Examples of such catalytic metals include, but are not limited to,
vanadium, chromium, molybdenum, tungsten, manganese, technetium,
rhenium, iron, cobalt, nickel, ruthenium, palladium, rhodium,
osmium, iridium, platinum, and mixtures thereof
[0037] In certain embodiments, the catalyst has a total amount of
Groups 5 to 10 metals per gram of catalyst of at least 0.0001
grams, or at least 0.001 grams or at least 0.01 grams, in which
grams are calculated on an elemental basis. For example, the
catalyst can comprise a total amount of Group 5 to 10 metals in a
range of from 0.0001 grams to 0.6 grams, or from 0.001 grams to 0.3
grams, or from 0.005 grams to 0.1 grams, or from 0.01 grams to 0.08
grams. In a particular embodiment, the catalyst further comprises
at least one Group 15 element. An example of a preferred Group 15
element is phosphorus. When a Group 15 element is utilized, the
catalyst can include a total amount of elements of Group 15 in a
range of from 0.000001 grams to 0.1 grams, or from 0.00001 grams to
0.06 grams, or from 0.00005 grams to 0.03 grams, or from 0.0001
grams to 0.001 grams, in which grams are calculated on an elemental
basis.
[0038] In an embodiment, the catalyst comprises at least one Group
6 metal. Examples of preferred Group 6 metals include chromium,
molybdenum and tungsten. The catalyst may contain, per gram of
catalyst, a total amount of Group 6 metals of at least 0.00001
grams, or at least 0.01 grams, or at least 0.02 grams, in which
grams are calculated on an elemental basis. For example the
catalyst can contain a total amount of Group 6 metals per gram of
catalyst in the range of from 0.0001 grams to 0.6 grams, or from
0.001 grams to 0.3 grams, or from 0.005 grams to 0.1 grams, or from
0.01 grams to 0.08 grams, the number of grams being calculated on
an elemental basis.
[0039] In related embodiments, the catalyst includes at least one
Group 6 metal and further includes at least one metal from Group 5,
Group 7, Group 8, Group 9, or Group 10. Such catalysts can contain,
e.g., the combination of metals at a molar ratio of Group 6 metal
to Group 5 metal in a range of from 0.1 to 20, 1 to 10, or 2 to 5,
in which the ratio is on an elemental basis. Alternatively, the
catalyst can contain the combination of metals at a molar ratio of
Group 6 metal to a total amount of Groups 7 to 10 metals in a range
of from 0.1 to 20, 1 to 10, or 2 to 5, in which the ratio is on an
elemental basis.
[0040] When the catalyst includes at least one Group 6 metal and
one or more metals from Groups 9 or 10, e.g., molybdenum-cobalt
and/or tungsten-nickel, these metals can be present, e.g., at a
molar ratio of Group 6 metal to Groups 9 and 10 metals in a range
of from 1 to 10, or from 2 to 5, in which the ratio is on an
elemental basis. When the catalyst includes at least one of Group 5
metal and at least one Group 10 metal, these metals can be present,
e.g., at a molar ratio of Group 5 metal to Group 10 metal in a
range of from 1 to 10, or from 2 to 5, where the ratio is on an
elemental basis. Catalysts which further comprise inorganic oxides,
e.g., as a binder and/or support, are within the scope of the
invention. For example, the catalyst can comprise (i) .gtoreq.1.0
wt % of one or more metals selected from Groups 6, 8, 9, and 10 of
the Periodic Table and (ii) .gtoreq.1.0 wt % of an inorganic oxide,
the weight percents being based on the weight of the catalyst.

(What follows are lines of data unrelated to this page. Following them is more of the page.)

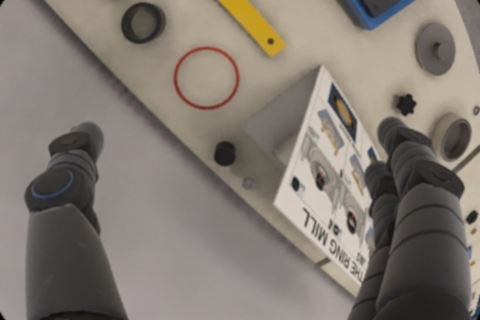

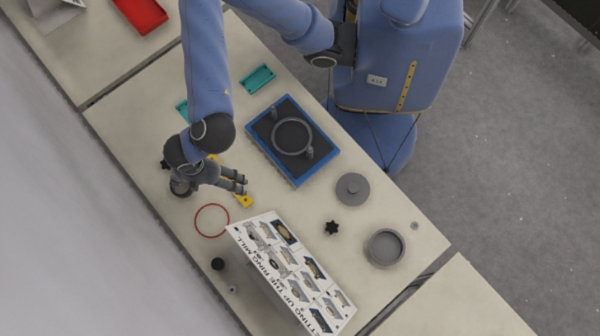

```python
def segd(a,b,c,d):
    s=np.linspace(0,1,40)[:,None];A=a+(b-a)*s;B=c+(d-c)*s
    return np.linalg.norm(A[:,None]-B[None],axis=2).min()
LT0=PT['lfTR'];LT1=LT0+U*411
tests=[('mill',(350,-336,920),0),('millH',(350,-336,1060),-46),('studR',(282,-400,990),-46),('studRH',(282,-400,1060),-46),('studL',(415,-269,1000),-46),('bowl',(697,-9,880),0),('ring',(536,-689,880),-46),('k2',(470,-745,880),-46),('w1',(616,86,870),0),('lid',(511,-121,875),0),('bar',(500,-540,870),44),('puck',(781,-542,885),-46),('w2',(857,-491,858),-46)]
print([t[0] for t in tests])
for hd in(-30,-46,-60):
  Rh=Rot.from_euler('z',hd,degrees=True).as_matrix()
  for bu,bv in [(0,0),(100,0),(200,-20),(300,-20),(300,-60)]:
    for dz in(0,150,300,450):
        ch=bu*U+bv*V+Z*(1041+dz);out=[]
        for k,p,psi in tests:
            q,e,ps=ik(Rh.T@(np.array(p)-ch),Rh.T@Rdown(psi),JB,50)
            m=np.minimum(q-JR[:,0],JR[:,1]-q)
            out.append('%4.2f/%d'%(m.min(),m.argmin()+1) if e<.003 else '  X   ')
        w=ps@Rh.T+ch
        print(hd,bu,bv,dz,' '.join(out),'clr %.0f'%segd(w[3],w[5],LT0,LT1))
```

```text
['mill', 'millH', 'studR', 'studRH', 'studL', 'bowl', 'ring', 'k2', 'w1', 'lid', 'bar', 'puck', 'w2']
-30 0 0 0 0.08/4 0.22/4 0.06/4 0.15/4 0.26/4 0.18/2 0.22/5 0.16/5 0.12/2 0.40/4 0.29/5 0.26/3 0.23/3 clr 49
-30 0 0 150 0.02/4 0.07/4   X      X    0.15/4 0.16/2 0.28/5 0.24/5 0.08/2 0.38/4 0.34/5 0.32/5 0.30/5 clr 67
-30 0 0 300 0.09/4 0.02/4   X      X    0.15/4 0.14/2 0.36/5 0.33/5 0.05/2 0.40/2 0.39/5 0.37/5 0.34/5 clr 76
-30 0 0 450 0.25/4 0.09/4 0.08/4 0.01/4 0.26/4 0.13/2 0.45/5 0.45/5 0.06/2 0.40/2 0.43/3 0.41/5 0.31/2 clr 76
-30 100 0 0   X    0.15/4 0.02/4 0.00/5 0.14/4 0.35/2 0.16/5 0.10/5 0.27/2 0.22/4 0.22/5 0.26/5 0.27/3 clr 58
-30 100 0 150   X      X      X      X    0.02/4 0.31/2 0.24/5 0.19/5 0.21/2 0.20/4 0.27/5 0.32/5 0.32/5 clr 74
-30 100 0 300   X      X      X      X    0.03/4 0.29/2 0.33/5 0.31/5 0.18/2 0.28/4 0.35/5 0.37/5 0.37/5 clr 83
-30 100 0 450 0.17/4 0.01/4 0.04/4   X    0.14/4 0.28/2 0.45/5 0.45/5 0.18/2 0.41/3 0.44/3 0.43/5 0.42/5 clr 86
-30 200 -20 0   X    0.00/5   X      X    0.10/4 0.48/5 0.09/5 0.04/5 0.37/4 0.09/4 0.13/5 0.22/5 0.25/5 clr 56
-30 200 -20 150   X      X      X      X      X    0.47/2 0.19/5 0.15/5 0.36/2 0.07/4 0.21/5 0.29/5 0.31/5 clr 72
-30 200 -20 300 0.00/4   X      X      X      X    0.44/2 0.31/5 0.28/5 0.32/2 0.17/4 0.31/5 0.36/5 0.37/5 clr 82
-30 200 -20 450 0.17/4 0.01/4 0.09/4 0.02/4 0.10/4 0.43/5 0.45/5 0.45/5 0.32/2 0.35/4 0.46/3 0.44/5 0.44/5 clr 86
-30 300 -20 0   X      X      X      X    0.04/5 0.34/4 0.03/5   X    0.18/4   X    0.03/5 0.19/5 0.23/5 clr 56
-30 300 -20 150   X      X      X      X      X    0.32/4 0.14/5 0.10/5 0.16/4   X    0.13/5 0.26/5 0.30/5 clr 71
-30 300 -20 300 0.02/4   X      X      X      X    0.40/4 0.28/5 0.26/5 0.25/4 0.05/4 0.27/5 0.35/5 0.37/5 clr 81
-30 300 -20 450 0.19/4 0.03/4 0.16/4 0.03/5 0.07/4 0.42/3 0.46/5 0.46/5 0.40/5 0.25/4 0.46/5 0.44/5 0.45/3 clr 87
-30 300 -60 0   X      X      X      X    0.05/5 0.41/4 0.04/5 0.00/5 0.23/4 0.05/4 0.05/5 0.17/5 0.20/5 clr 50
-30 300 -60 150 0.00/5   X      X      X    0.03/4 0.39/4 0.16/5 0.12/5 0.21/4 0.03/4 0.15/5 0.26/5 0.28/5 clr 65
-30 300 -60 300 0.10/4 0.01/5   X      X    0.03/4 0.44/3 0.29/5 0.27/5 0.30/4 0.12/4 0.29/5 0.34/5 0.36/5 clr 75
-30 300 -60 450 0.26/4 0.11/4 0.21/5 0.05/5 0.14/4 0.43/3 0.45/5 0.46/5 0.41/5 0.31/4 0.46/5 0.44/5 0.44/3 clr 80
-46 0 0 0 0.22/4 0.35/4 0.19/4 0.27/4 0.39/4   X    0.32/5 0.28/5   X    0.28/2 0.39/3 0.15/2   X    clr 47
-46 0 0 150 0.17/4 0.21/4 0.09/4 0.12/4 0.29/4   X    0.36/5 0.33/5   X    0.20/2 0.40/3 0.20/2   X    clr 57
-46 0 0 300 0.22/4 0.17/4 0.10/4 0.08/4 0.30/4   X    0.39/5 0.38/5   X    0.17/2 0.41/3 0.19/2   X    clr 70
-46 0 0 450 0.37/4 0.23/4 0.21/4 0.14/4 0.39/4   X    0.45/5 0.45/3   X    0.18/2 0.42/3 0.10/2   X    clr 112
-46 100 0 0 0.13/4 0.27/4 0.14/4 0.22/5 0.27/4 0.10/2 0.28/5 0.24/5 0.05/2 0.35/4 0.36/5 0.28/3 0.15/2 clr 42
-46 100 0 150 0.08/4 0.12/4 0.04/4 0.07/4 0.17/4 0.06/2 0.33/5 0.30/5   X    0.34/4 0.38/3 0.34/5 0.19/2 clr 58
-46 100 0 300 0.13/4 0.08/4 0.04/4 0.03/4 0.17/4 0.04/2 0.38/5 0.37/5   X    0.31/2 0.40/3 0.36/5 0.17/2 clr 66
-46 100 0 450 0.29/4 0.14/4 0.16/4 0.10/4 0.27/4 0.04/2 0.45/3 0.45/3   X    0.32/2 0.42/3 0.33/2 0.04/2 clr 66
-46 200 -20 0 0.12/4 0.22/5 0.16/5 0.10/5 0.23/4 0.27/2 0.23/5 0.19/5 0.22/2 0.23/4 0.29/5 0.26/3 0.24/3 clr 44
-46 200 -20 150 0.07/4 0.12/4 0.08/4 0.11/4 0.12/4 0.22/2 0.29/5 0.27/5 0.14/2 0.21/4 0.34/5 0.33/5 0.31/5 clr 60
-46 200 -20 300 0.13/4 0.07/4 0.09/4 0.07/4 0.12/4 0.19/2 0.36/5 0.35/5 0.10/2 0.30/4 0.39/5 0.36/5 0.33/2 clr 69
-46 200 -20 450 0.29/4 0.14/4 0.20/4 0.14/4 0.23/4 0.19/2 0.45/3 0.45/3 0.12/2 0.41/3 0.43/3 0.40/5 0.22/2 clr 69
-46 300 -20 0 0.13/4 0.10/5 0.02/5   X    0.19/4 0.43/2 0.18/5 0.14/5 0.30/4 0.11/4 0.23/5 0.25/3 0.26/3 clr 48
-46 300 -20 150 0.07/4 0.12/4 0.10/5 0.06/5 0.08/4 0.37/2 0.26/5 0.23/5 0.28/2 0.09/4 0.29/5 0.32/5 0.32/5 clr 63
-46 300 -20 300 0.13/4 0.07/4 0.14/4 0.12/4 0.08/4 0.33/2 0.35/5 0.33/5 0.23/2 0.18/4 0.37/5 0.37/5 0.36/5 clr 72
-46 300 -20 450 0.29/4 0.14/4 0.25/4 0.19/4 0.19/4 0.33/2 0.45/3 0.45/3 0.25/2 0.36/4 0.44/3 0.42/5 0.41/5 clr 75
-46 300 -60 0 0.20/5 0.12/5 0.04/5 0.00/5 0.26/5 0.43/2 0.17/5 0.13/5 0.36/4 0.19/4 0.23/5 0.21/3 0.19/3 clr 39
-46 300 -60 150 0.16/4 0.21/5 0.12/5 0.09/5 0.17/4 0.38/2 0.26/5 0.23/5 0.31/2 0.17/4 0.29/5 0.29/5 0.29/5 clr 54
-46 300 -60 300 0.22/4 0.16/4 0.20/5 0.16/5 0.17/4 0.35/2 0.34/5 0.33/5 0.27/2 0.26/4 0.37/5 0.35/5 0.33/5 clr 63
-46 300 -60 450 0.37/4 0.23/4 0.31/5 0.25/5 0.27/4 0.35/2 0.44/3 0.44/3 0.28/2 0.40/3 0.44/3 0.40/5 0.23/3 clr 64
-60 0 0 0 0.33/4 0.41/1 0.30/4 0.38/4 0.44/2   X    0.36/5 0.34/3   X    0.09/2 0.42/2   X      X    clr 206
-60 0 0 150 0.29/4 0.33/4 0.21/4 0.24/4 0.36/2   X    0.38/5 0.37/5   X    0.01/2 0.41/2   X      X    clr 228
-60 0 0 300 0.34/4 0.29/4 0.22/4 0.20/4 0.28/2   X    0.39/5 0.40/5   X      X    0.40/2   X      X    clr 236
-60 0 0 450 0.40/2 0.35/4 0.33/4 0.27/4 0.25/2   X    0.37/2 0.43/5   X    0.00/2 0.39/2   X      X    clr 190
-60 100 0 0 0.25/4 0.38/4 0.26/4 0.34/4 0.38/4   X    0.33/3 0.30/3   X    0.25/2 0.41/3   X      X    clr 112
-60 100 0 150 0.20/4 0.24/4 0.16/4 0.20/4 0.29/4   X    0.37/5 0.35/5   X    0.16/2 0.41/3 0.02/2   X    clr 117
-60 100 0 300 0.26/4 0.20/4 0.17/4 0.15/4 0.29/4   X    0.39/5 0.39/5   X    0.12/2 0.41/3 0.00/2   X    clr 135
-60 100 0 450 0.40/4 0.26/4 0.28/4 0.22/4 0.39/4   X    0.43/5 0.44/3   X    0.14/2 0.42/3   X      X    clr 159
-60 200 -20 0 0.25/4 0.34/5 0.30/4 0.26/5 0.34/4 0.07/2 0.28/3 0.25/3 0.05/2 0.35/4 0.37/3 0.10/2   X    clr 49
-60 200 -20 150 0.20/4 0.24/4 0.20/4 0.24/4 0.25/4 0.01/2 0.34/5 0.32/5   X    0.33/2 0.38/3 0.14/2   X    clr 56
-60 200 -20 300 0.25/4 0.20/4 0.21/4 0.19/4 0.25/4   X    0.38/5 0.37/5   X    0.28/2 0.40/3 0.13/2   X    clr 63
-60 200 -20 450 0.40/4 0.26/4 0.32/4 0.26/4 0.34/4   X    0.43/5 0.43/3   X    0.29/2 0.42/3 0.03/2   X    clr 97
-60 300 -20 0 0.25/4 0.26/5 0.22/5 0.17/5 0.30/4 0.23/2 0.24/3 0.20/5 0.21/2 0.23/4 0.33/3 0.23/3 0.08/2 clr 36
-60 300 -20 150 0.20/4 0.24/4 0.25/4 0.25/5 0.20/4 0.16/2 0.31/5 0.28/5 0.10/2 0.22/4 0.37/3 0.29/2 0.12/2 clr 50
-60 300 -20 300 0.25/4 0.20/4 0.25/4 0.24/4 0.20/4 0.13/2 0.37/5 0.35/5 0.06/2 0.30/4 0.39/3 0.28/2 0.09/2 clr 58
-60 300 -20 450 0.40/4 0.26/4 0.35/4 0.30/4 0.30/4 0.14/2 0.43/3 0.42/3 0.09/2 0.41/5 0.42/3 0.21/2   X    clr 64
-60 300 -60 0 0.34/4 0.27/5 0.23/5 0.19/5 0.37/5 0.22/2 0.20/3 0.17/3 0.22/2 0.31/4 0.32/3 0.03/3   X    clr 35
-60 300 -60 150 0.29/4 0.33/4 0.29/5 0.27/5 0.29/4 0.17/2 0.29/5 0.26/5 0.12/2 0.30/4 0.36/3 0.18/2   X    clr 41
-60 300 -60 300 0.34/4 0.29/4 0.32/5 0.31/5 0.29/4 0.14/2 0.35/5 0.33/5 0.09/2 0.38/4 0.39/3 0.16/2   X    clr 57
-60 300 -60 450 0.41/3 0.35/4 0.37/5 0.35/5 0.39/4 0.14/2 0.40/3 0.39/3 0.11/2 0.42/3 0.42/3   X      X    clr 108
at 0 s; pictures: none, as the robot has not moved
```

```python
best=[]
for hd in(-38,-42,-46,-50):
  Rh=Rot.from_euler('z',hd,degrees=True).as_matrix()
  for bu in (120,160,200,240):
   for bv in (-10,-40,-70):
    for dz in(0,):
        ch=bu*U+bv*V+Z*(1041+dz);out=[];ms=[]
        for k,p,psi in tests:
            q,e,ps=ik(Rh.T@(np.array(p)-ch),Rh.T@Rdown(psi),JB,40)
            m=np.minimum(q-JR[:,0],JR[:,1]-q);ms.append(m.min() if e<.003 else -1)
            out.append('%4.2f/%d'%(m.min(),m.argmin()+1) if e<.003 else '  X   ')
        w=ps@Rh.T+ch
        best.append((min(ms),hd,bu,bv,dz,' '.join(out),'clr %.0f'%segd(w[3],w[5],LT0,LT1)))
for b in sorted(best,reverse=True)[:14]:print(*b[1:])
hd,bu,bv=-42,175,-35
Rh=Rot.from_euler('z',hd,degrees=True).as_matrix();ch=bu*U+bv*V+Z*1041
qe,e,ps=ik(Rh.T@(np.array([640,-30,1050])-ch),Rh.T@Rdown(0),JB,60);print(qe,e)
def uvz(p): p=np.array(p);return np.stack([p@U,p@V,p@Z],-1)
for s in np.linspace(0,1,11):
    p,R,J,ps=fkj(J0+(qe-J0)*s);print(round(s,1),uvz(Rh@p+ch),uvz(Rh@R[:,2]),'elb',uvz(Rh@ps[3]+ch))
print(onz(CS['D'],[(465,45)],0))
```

[0041] In one or more embodiments, the catalyst is a bulk
multimetallic hydroprocessing catalyst with or without binder. In
an embodiment the catalyst comprises at least one Group 8 metal,
preferably Ni and/or Co, and at least one Group 6 metal, preferably
Mo.
[0042] The invention encompasses incorporating into (or depositing
on) a support one or catalytic metals e.g., one or more metals of
Groups 5 to 10 and/or Group 15, to form the hydroprocessing
catalyst. The support can be a porous material. For example, the
support can comprise one or more refractory oxides, porous
carbon-based materials, zeolites, or combinations thereof suitable
refractory oxides include, e.g., alumina, silica, silica-alumina,
titanium oxide, zirconium oxide, magnesium oxide, and mixtures
thereof. Suitable porous carbon-based materials include, activated
carbon and/or porous graphite. Examples of zeolites include, e.g.,
Y-zeolites, beta zeolites, mordenite zeolites, ZSM-5 zeolites, and
ferrierite zeolites. Additional examples of support materials
include gamma alumina, theta alumina, delta alumina, alpha alumina,
or combinations thereof. The amount of gamma alumina, delta
alumina, alpha alumina, or combinations thereof, per gram of
catalyst support, can be in a range of from 0.0001 grams to 0.99
grams, or from 0.001 grams to 0.5 grams, or from 0.01 grams to 0.1
grams, or at most 0.1 grams, as determined by x-ray diffraction. In
a particular embodiment, the hydroprocessing catalyst is a
supported catalyst, and the support comprises at least one alumina,
e.g., theta alumina, in an amount in the range of from 0.1 grams to
0.99 grams, or from 0.5 grams to 0.9 grams, or from 0.6 grams to
0.8 grams, the amounts being per gram of the support. The amount of
alumina can be determined using, e.g., x-ray diffraction. In
alternative embodiments, the support can comprise at least 0.1
grams, or at least 0.3 grams, or at least 0.5 grams, or at least
0.8 grams of theta alumina.
[0043] When a support is utilized, the support can be impregnated
with the desired metals to form the hydroprocessing catalyst. The
support can be heat-treated at temperatures in a range of from
400.degree. C. to 1200.degree. C., or from 450.degree. C. to
1000.degree. C., or from 600.degree. C. to 900.degree. C., prior to
impregnation with the metals. In certain embodiments, the
hydroprocessing catalyst can be formed by adding or incorporating
the Groups 5 to 10 metals to shaped heat-treated mixtures of
support. This type of formation is generally referred to as
overlaying the metals on top of the support material. Optionally,
the catalyst is heat treated after combining the support with one
or more of the catalytic metals, e.g., at a temperature in the
range of from 150.degree. C. to 750.degree. C., or from 200.degree.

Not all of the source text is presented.